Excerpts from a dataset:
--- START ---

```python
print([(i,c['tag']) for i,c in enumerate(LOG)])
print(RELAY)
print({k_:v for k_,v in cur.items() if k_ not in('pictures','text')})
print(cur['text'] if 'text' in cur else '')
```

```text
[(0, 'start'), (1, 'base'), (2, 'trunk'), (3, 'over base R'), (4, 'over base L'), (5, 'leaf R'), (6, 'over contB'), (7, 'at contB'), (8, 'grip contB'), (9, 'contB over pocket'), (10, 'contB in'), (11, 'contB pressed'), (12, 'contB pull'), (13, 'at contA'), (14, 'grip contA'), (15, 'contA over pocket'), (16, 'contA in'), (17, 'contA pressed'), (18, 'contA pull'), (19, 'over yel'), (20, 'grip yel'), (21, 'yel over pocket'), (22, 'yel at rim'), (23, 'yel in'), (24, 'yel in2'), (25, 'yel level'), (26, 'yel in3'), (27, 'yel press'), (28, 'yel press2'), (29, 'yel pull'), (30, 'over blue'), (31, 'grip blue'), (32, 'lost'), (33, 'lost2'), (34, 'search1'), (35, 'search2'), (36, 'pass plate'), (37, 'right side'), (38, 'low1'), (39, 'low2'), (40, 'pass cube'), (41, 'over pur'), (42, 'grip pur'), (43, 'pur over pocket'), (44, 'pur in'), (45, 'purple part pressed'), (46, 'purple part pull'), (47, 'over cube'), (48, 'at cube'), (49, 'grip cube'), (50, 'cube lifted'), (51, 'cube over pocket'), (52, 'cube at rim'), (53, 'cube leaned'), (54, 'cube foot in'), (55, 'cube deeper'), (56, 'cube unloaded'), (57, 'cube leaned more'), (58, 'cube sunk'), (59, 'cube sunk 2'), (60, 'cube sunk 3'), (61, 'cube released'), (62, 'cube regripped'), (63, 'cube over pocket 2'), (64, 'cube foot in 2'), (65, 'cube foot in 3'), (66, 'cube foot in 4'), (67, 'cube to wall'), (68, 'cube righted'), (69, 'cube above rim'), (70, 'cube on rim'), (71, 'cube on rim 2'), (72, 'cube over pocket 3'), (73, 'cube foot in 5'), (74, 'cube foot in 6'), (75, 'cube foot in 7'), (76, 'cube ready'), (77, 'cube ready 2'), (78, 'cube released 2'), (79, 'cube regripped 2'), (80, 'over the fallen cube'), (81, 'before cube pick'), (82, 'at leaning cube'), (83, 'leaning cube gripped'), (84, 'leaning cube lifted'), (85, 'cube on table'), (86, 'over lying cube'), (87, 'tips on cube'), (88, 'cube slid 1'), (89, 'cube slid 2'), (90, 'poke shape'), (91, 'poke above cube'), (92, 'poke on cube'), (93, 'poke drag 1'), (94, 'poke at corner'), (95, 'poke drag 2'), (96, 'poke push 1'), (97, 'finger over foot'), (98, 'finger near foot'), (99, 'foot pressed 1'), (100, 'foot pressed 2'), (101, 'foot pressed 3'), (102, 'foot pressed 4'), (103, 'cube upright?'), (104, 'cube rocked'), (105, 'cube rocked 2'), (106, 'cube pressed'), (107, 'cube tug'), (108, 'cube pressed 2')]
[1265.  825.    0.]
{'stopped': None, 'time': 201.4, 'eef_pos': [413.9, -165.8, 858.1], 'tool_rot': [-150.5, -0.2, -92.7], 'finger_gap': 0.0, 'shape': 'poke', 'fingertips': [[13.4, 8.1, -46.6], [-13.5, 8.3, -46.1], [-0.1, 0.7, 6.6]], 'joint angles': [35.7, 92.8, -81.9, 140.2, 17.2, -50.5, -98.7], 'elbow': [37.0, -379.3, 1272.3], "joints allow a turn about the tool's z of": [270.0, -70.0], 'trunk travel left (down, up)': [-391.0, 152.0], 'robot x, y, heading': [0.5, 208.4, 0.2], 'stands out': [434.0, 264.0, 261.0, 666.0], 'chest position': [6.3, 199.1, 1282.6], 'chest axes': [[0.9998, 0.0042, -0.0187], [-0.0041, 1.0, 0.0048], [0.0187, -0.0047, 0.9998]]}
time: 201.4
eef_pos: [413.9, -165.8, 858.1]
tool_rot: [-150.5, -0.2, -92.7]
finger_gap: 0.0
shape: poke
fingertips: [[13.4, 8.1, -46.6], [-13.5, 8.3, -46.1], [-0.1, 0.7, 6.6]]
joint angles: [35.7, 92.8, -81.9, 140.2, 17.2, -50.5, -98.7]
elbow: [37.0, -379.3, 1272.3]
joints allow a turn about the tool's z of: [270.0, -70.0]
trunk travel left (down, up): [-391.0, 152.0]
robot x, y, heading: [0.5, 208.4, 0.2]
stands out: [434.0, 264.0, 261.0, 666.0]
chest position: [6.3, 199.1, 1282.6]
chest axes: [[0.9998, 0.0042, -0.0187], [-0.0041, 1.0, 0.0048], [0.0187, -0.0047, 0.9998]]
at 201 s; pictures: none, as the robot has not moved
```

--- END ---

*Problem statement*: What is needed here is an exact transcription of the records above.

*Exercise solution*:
```python
print([(i,c['tag']) for i,c in enumerate(LOG)])
print(RELAY)
print({k_:v for k_,v in cur.items() if k_ not in('pictures','text')})
print(cur['text'] if 'text' in cur else '')
```

```text
[(0, 'start'), (1, 'base'), (2, 'trunk'), (3, 'over base R'), (4, 'over base L'), (5, 'leaf R'), (6, 'over contB'), (7, 'at contB'), (8, 'grip contB'), (9, 'contB over pocket'), (10, 'contB in'), (11, 'contB pressed'), (12, 'contB pull'), (13, 'at contA'), (14, 'grip contA'), (15, 'contA over pocket'), (16, 'contA in'), (17, 'contA pressed'), (18, 'contA pull'), (19, 'over yel'), (20, 'grip yel'), (21, 'yel over pocket'), (22, 'yel at rim'), (23, 'yel in'), (24, 'yel in2'), (25, 'yel level'), (26, 'yel in3'), (27, 'yel press'), (28, 'yel press2'), (29, 'yel pull'), (30, 'over blue'), (31, 'grip blue'), (32, 'lost'), (33, 'lost2'), (34, 'search1'), (35, 'search2'), (36, 'pass plate'), (37, 'right side'), (38, 'low1'), (39, 'low2'), (40, 'pass cube'), (41, 'over pur'), (42, 'grip pur'), (43, 'pur over pocket'), (44, 'pur in'), (45, 'purple part pressed'), (46, 'purple part pull'), (47, 'over cube'), (48, 'at cube'), (49, 'grip cube'), (50, 'cube lifted'), (51, 'cube over pocket'), (52, 'cube at rim'), (53, 'cube leaned'), (54, 'cube foot in'), (55, 'cube deeper'), (56, 'cube unloaded'), (57, 'cube leaned more'), (58, 'cube sunk'), (59, 'cube sunk 2'), (60, 'cube sunk 3'), (61, 'cube released'), (62, 'cube regripped'), (63, 'cube over pocket 2'), (64, 'cube foot in 2'), (65, 'cube foot in 3'), (66, 'cube foot in 4'), (67, 'cube to wall'), (68, 'cube righted'), (69, 'cube above rim'), (70, 'cube on rim'), (71, 'cube on rim 2'), (72, 'cube over pocket 3'), (73, 'cube foot in 5'), (74, 'cube foot in 6'), (75, 'cube foot in 7'), (76, 'cube ready'), (77, 'cube ready 2'), (78, 'cube released 2'), (79, 'cube regripped 2'), (80, 'over the fallen cube'), (81, 'before cube pick'), (82, 'at leaning cube'), (83, 'leaning cube gripped'), (84, 'leaning cube lifted'), (85, 'cube on table'), (86, 'over lying cube'), (87, 'tips on cube'), (88, 'cube slid 1'), (89, 'cube slid 2'), (90, 'poke shape'), (91, 'poke above cube'), (92, 'poke on cube'), (93, 'poke drag 1'), (94, 'poke at corner'), (95, 'poke drag 2'), (96, 'poke push 1'), (97, 'finger over foot'), (98, 'finger near foot'), (99, 'foot pressed 1'), (100, 'foot pressed 2'), (101, 'foot pressed 3'), (102, 'foot pressed 4'), (103, 'cube upright?'), (104, 'cube rocked'), (105, 'cube rocked 2'), (106, 'cube pressed'), (107, 'cube tug'), (108, 'cube pressed 2')]
[1265.  825.    0.]
{'stopped': None, 'time': 201.4, 'eef_pos': [413.9, -165.8, 858.1], 'tool_rot': [-150.5, -0.2, -92.7], 'finger_gap': 0.0, 'shape': 'poke', 'fingertips': [[13.4, 8.1, -46.6], [-13.5, 8.3, -46.1], [-0.1, 0.7, 6.6]], 'joint angles': [35.7, 92.8, -81.9, 140.2, 17.2, -50.5, -98.7], 'elbow': [37.0, -379.3, 1272.3], "joints allow a turn about the tool's z of": [270.0, -70.0], 'trunk travel left (down, up)': [-391.0, 152.0], 'robot x, y, heading': [0.5, 208.4, 0.2], 'stands out': [434.0, 264.0, 261.0, 666.0], 'chest position': [6.3, 199.1, 1282.6], 'chest axes': [[0.9998, 0.0042, -0.0187], [-0.0041, 1.0, 0.0048], [0.0187, -0.0047, 0.9998]]}
time: 201.4
eef_pos: [413.9, -165.8, 858.1]
tool_rot: [-150.5, -0.2, -92.7]
finger_gap: 0.0
shape: poke
fingertips: [[13.4, 8.1, -46.6], [-13.5, 8.3, -46.1], [-0.1, 0.7, 6.6]]
joint angles: [35.7, 92.8, -81.9, 140.2, 17.2, -50.5, -98.7]
elbow: [37.0, -379.3, 1272.3]
joints allow a turn about the tool's z of: [270.0, -70.0]
trunk travel left (down, up): [-391.0, 152.0]
robot x, y, heading: [0.5, 208.4, 0.2]
stands out: [434.0, 264.0, 261.0, 666.0]
chest position: [6.3, 199.1, 1282.6]
chest axes: [[0.9998, 0.0042, -0.0187], [-0.0041, 1.0, 0.0048], [0.0187, -0.0047, 0.9998]]
at 201 s; pictures: none, as the robot has not moved
```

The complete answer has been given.